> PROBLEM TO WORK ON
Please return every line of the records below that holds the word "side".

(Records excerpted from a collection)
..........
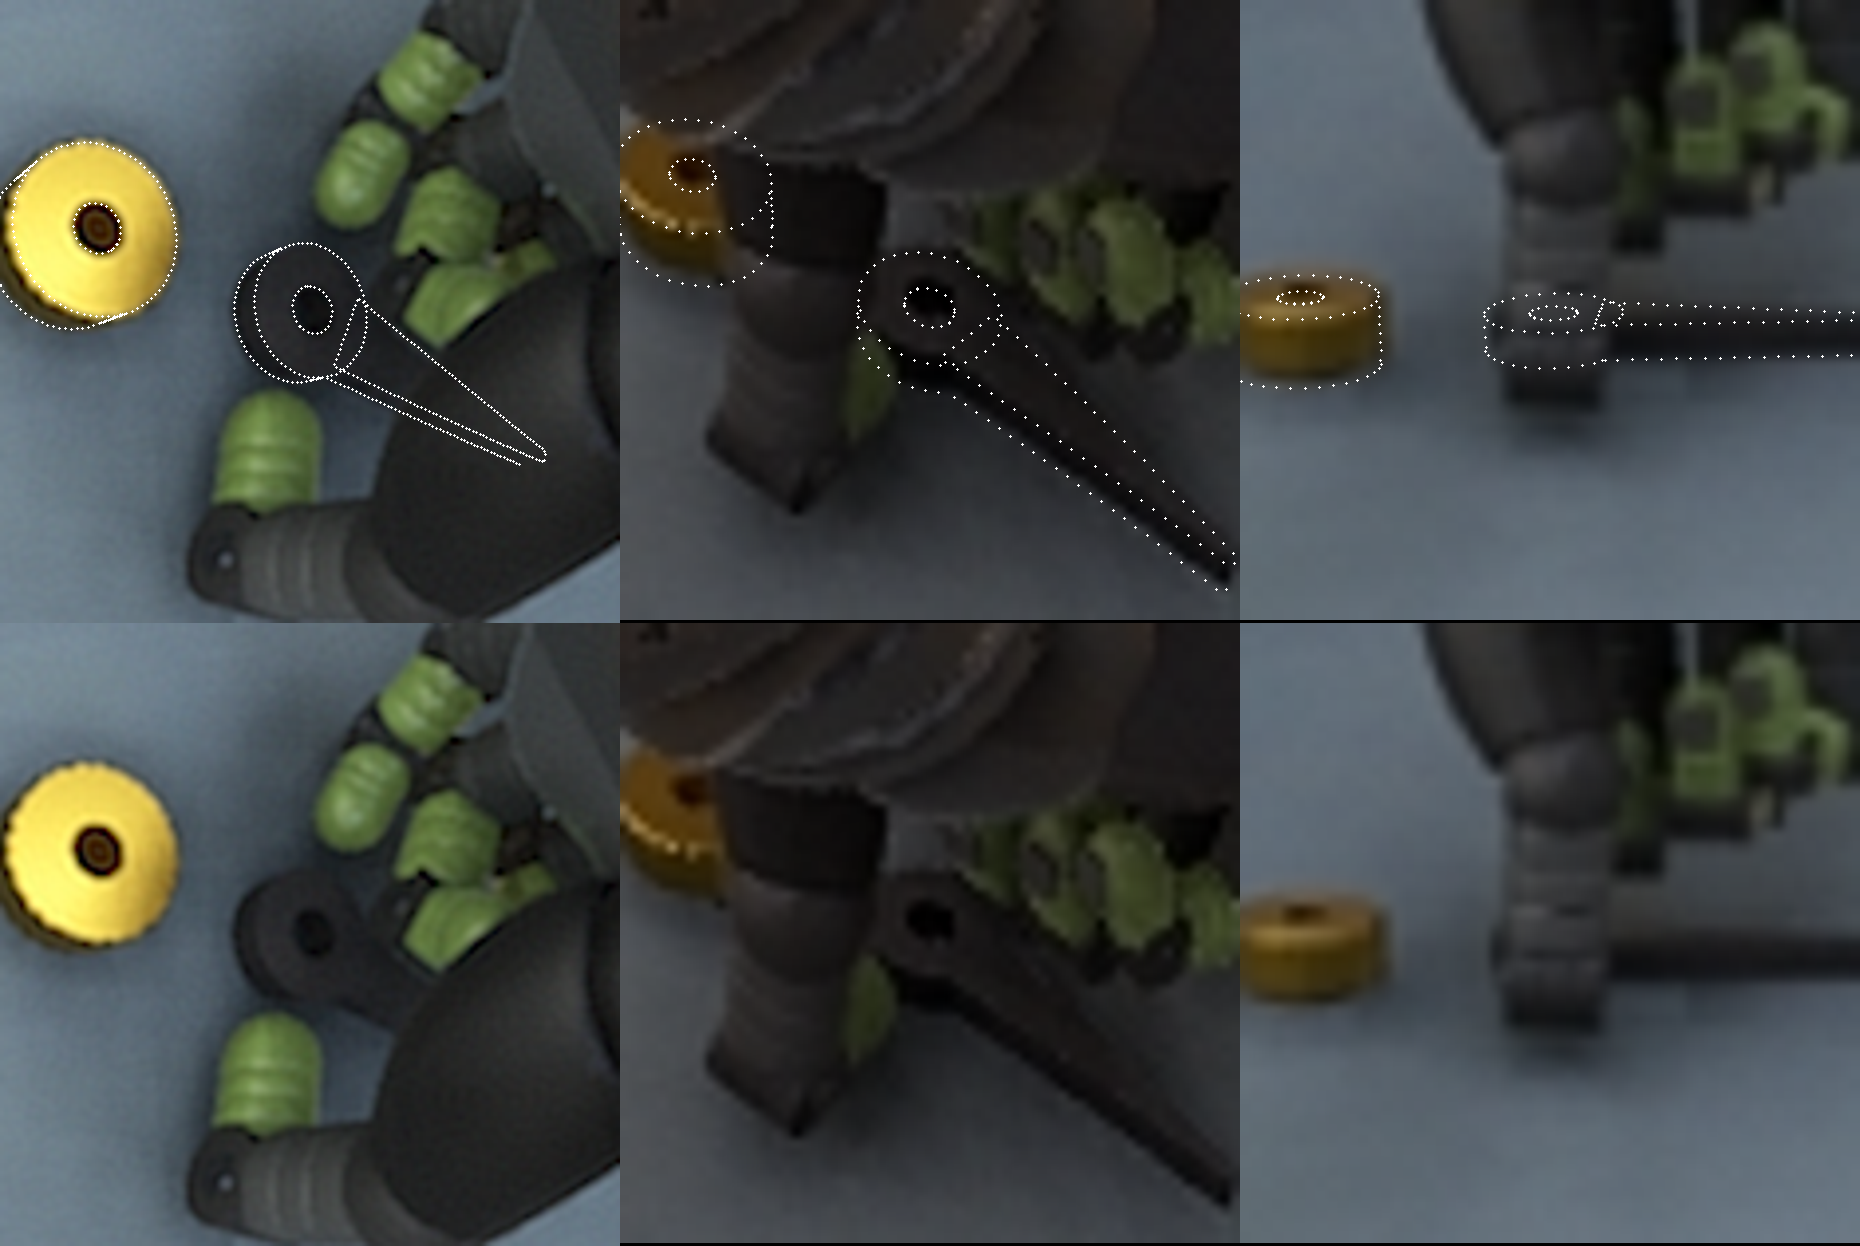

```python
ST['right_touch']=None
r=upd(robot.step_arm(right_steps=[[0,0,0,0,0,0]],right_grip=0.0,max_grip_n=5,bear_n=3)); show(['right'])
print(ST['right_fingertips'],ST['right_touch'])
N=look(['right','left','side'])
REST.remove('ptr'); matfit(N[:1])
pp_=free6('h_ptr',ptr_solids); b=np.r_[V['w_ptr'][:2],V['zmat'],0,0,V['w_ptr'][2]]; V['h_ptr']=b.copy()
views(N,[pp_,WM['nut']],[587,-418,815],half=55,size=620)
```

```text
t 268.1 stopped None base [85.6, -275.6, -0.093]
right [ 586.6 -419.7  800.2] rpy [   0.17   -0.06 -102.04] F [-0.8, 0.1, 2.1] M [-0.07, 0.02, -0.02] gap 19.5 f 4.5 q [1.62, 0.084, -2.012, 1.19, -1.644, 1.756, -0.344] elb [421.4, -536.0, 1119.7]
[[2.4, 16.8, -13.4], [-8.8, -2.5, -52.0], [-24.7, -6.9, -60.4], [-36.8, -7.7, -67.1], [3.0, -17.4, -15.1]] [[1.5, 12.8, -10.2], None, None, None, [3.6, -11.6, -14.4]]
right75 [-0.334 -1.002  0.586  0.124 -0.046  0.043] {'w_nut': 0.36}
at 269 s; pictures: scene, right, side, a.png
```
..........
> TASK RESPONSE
N=look(['right','left','side'])
at 269 s; pictures: scene, right, side, a.png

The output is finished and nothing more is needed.